37: See? Numbers can be found within all things. So now, I'm currently in this square.
Mesmer Jr.: Sure ...
As far as she can see, there are no squares on the floor. And what does she mean by "numbers can be found within all things"?
37: And behind the numbers lies the path to the Truth. But ...
The girl looks at the floor in front of her, shaking her head.
37: I can't see where the next square is drawn, so I'm stuck here, unable to move forward.
Mesmer Jr.: I understand.
She doesn't understand at all. A part of her wishes she could say, "Well, keep trying! I'll be leaving now."
But as she watches the girl, who was so exhilarated reading that letter and now appears so despondent, she cannot bring herself to say it.
X: You see, that's the "why" of it.
The therapist's glance signals for the mold behind her to remain silent.
Mesmer Jr.: I'm not sure of the specifics, but it looks like you've hit a block.
Mesmer Jr.: This is very normal. I'm sure nearly everyone in the computing center has been in your shoes before.

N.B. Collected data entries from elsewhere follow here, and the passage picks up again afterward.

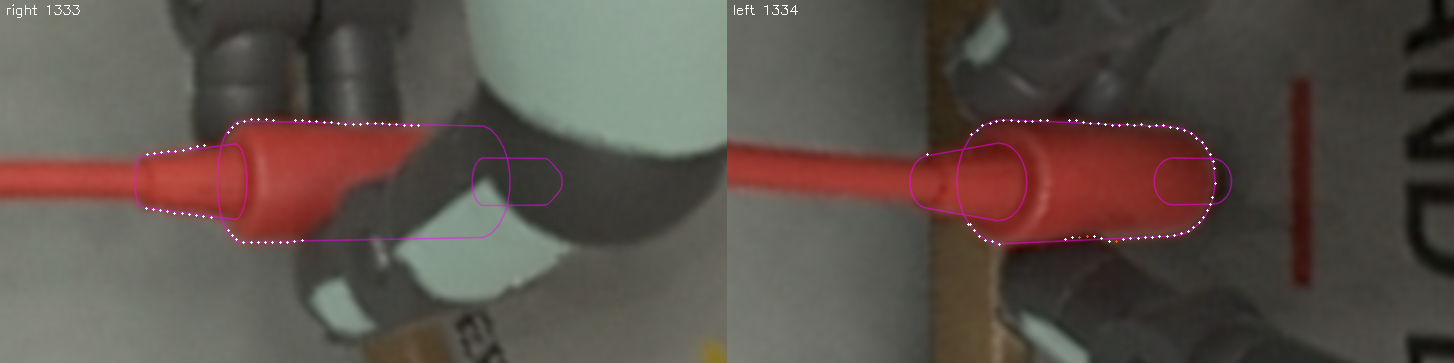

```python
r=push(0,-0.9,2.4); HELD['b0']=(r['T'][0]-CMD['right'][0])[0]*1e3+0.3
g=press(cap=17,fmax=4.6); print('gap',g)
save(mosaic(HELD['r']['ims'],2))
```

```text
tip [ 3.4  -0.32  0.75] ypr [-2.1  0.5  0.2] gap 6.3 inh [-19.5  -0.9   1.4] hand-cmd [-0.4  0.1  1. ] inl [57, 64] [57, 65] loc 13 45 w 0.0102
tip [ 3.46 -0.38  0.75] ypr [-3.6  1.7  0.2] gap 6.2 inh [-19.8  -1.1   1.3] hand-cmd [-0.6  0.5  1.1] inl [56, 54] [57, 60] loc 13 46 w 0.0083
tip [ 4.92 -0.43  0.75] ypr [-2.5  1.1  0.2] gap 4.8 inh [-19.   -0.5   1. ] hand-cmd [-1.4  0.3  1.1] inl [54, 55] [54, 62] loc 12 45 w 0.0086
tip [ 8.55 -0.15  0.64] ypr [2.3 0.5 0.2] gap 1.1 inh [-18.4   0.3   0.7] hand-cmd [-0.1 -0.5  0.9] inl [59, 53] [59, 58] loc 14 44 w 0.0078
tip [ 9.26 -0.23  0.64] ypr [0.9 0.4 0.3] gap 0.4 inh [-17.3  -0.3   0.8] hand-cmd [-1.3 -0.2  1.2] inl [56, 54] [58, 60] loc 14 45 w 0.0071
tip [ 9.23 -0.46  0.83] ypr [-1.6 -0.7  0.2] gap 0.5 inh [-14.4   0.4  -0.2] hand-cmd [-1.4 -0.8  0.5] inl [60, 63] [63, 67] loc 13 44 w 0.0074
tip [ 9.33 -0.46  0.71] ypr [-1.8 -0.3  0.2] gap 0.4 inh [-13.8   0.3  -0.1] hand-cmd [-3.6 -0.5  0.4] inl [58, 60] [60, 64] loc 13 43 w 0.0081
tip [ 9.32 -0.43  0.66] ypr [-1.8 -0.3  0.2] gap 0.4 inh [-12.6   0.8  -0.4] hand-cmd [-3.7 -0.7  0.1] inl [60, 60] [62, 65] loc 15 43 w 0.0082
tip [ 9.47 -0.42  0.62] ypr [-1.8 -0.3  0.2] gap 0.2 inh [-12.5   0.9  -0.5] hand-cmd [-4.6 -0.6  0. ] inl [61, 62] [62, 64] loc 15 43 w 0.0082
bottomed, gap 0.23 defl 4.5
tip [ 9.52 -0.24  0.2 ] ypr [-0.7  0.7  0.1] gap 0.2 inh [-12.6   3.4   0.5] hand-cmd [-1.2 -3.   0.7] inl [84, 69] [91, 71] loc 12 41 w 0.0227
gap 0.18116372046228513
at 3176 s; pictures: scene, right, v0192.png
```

37: Do you mean it? Everyone here has been through the same thing? This is the first time I've felt so hopeless. Up until now, even if I didn't have the answer right away, I never felt upset about it.
37: I don't really understand it.
Mesmer Jr.: ...
The experienced artificial somnambulism therapist needs only a glance around the room to identify the problem.
Closed windows, dusty corners, disorganized files, a blanket thrown on the sofa, and stainless-steel pneumatic food delivery cans scattered all over the place ...
Mesmer Jr.: When was the last time you went outside?
37: Uhm, that's strange. I can only provide an approximate value. Nothing precise.
Mesmer Jr.: I thought as much. Listen, maybe you could go out with your frie—
Mesmer Jr.: ...
Mesmer Jr. holds back the second half of her sentence. She knows something of the girl's background; she left her home and came to the computing center alone to carry out her research.
With everyone from Team Timekeeper preoccupied with other tasks, 37 most likely doesn't have any friends to "go out with."
37: Perhaps I could?
Mesmer Jr.: Perhaps you could go out for a walk or something.
Her professional ethics demand that she offer this non-committal, all-purpose suggestion.
37: A walk?
The girl thinks for a moment, then nods.
37: You make a good point. A walk might help me to progress my research. It is a solid hypothesis, at least.
37: Previously, when we needed inspiration, we might take a walk on the beach or calculate the trajectory of seagulls while relaxing in the sun.
The suggestion is accepted, but the girl still appears hesitant.
37: Perhaps I shouldn't let such trivial worldly concerns hold me back, but I've discovered that there are no beaches nearby, and no seagulls either.
37: So that's why I'm not all that enthusiastic about going out for a walk.
Mesmer Jr.: ...
Some people are blind to their own emotions. They disregard their own feelings and immerse themselves in solving other people's problems.
This is true of one of her classmates and of the girl standing before her. Mesmer Jr. doesn't know much about 37, but she surmises the problem is not just an absence of sand and seagulls.
Her work was over. She shouldn't even be here anymore.
Mesmer Jr.: Maybe you could go somewhere else?
37: Do you have any suggestions?
Mesmer Jr.: Well, you could try ...
A blind spot emerges. Mesmer is not quite skilled at "relaxing" either.
But by luck, the mold still growing silently in the room happens to be quite an expert in the field.
X: Ladies, it appears you might require some advice. Would you like to hear my two cents?